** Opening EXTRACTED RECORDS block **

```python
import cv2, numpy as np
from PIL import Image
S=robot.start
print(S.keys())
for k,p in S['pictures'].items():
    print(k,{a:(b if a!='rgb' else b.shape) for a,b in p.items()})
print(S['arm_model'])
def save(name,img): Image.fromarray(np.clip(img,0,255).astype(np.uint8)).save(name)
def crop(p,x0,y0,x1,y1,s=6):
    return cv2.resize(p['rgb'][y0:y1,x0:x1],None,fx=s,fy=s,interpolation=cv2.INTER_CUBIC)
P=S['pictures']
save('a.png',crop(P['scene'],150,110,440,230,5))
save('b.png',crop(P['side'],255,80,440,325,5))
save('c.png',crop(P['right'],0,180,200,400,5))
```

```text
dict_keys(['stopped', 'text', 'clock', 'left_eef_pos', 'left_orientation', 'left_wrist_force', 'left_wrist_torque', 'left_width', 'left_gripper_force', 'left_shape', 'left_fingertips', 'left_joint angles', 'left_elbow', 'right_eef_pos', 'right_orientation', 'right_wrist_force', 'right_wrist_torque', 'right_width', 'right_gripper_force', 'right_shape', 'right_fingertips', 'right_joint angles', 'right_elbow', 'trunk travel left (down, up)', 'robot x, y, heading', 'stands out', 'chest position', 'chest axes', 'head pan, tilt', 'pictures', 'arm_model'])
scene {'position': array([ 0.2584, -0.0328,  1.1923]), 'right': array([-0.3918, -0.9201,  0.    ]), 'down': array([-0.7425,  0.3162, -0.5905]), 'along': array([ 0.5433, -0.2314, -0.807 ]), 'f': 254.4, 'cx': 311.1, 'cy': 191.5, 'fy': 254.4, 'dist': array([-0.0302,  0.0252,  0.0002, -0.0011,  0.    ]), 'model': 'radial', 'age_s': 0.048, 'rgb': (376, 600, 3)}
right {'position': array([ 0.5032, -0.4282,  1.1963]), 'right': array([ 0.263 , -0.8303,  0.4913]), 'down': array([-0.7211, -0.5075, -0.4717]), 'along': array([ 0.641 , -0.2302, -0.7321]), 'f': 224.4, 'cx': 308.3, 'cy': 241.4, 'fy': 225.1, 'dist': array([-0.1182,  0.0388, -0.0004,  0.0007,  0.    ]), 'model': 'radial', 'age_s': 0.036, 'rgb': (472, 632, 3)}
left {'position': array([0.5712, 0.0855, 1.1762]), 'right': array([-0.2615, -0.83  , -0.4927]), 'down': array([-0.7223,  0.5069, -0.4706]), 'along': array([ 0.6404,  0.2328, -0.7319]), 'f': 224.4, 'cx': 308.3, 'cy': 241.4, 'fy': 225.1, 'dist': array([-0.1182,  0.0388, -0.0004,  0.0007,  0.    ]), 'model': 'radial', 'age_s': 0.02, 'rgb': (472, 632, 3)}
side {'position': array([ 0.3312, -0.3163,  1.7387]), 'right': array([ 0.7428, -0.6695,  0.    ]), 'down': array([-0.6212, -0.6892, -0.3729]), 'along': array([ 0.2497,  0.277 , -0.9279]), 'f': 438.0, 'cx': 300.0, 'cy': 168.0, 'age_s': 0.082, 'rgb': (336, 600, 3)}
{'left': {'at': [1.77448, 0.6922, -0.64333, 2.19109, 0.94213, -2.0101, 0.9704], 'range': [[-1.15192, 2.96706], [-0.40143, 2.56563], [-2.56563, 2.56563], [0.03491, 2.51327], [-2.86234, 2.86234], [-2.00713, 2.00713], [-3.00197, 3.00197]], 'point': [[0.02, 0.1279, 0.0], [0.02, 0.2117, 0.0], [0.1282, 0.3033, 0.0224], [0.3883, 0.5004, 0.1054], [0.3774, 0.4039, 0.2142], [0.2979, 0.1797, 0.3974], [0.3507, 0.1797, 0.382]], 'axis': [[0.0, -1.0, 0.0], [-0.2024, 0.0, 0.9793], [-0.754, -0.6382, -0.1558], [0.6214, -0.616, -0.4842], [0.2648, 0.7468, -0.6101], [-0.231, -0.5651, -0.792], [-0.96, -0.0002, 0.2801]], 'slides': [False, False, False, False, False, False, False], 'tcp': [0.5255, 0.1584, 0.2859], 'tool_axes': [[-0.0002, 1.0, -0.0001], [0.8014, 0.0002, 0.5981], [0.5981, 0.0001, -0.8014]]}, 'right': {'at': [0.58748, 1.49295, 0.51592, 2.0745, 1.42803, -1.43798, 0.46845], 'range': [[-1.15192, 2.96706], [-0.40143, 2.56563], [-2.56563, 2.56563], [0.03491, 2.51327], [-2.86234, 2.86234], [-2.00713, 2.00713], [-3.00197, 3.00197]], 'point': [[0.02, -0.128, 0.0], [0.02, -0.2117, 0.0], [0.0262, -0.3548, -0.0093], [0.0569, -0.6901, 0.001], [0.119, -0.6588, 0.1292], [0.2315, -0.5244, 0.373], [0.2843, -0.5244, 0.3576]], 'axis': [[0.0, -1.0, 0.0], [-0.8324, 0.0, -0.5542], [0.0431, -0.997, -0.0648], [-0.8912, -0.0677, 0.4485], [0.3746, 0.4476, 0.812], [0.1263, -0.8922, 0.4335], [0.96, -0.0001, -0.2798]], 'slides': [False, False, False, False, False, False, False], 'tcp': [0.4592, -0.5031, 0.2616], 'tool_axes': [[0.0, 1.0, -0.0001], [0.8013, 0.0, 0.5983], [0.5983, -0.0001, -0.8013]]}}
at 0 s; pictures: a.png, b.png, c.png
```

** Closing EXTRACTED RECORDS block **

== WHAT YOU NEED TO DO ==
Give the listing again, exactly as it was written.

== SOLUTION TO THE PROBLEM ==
```python
import cv2, numpy as np
from PIL import Image
S=robot.start
print(S.keys())
for k,p in S['pictures'].items():
    print(k,{a:(b if a!='rgb' else b.shape) for a,b in p.items()})
print(S['arm_model'])
def save(name,img): Image.fromarray(np.clip(img,0,255).astype(np.uint8)).save(name)
def crop(p,x0,y0,x1,y1,s=6):
    return cv2.resize(p['rgb'][y0:y1,x0:x1],None,fx=s,fy=s,interpolation=cv2.INTER_CUBIC)
P=S['pictures']
save('a.png',crop(P['scene'],150,110,440,230,5))
save('b.png',crop(P['side'],255,80,440,325,5))
save('c.png',crop(P['right'],0,180,200,400,5))
```

```text
dict_keys(['stopped', 'text', 'clock', 'left_eef_pos', 'left_orientation', 'left_wrist_force', 'left_wrist_torque', 'left_width', 'left_gripper_force', 'left_shape', 'left_fingertips', 'left_joint angles', 'left_elbow', 'right_eef_pos', 'right_orientation', 'right_wrist_force', 'right_wrist_torque', 'right_width', 'right_gripper_force', 'right_shape', 'right_fingertips', 'right_joint angles', 'right_elbow', 'trunk travel left (down, up)', 'robot x, y, heading', 'stands out', 'chest position', 'chest axes', 'head pan, tilt', 'pictures', 'arm_model'])
scene {'position': array([ 0.2584, -0.0328,  1.1923]), 'right': array([-0.3918, -0.9201,  0.    ]), 'down': array([-0.7425,  0.3162, -0.5905]), 'along': array([ 0.5433, -0.2314, -0.807 ]), 'f': 254.4, 'cx': 311.1, 'cy': 191.5, 'fy': 254.4, 'dist': array([-0.0302,  0.0252,  0.0002, -0.0011,  0.    ]), 'model': 'radial', 'age_s': 0.048, 'rgb': (376, 600, 3)}
right {'position': array([ 0.5032, -0.4282,  1.1963]), 'right': array([ 0.263 , -0.8303,  0.4913]), 'down': array([-0.7211, -0.5075, -0.4717]), 'along': array([ 0.641 , -0.2302, -0.7321]), 'f': 224.4, 'cx': 308.3, 'cy': 241.4, 'fy': 225.1, 'dist': array([-0.1182,  0.0388, -0.0004,  0.0007,  0.    ]), 'model': 'radial', 'age_s': 0.036, 'rgb': (472, 632, 3)}
left {'position': array([0.5712, 0.0855, 1.1762]), 'right': array([-0.2615, -0.83  , -0.4927]), 'down': array([-0.7223,  0.5069, -0.4706]), 'along': array([ 0.6404,  0.2328, -0.7319]), 'f': 224.4, 'cx': 308.3, 'cy': 241.4, 'fy': 225.1, 'dist': array([-0.1182,  0.0388, -0.0004,  0.0007,  0.    ]), 'model': 'radial', 'age_s': 0.02, 'rgb': (472, 632, 3)}
side {'position': array([ 0.3312, -0.3163,  1.7387]), 'right': array([ 0.7428, -0.6695,  0.    ]), 'down': array([-0.6212, -0.6892, -0.3729]), 'along': array([ 0.2497,  0.277 , -0.9279]), 'f': 438.0, 'cx': 300.0, 'cy': 168.0, 'age_s': 0.082, 'rgb': (336, 600, 3)}
{'left': {'at': [1.77448, 0.6922, -0.64333, 2.19109, 0.94213, -2.0101, 0.9704], 'range': [[-1.15192, 2.96706], [-0.40143, 2.56563], [-2.56563, 2.56563], [0.03491, 2.51327], [-2.86234, 2.86234], [-2.00713, 2.00713], [-3.00197, 3.00197]], 'point': [[0.02, 0.1279, 0.0], [0.02, 0.2117, 0.0], [0.1282, 0.3033, 0.0224], [0.3883, 0.5004, 0.1054], [0.3774, 0.4039, 0.2142], [0.2979, 0.1797, 0.3974], [0.3507, 0.1797, 0.382]], 'axis': [[0.0, -1.0, 0.0], [-0.2024, 0.0, 0.9793], [-0.754, -0.6382, -0.1558], [0.6214, -0.616, -0.4842], [0.2648, 0.7468, -0.6101], [-0.231, -0.5651, -0.792], [-0.96, -0.0002, 0.2801]], 'slides': [False, False, False, False, False, False, False], 'tcp': [0.5255, 0.1584, 0.2859], 'tool_axes': [[-0.0002, 1.0, -0.0001], [0.8014, 0.0002, 0.5981], [0.5981, 0.0001, -0.8014]]}, 'right': {'at': [0.58748, 1.49295, 0.51592, 2.0745, 1.42803, -1.43798, 0.46845], 'range': [[-1.15192, 2.96706], [-0.40143, 2.56563], [-2.56563, 2.56563], [0.03491, 2.51327], [-2.86234, 2.86234], [-2.00713, 2.00713], [-3.00197, 3.00197]], 'point': [[0.02, -0.128, 0.0], [0.02, -0.2117, 0.0], [0.0262, -0.3548, -0.0093], [0.0569, -0.6901, 0.001], [0.119, -0.6588, 0.1292], [0.2315, -0.5244, 0.373], [0.2843, -0.5244, 0.3576]], 'axis': [[0.0, -1.0, 0.0], [-0.8324, 0.0, -0.5542], [0.0431, -0.997, -0.0648], [-0.8912, -0.0677, 0.4485], [0.3746, 0.4476, 0.812], [0.1263, -0.8922, 0.4335], [0.96, -0.0001, -0.2798]], 'slides': [False, False, False, False, False, False, False], 'tcp': [0.4592, -0.5031, 0.2616], 'tool_axes': [[0.0, 1.0, -0.0001], [0.8013, 0.0, 0.5983], [0.5983, -0.0001, -0.8013]]}}
at 0 s; pictures: a.png, b.png, c.png
```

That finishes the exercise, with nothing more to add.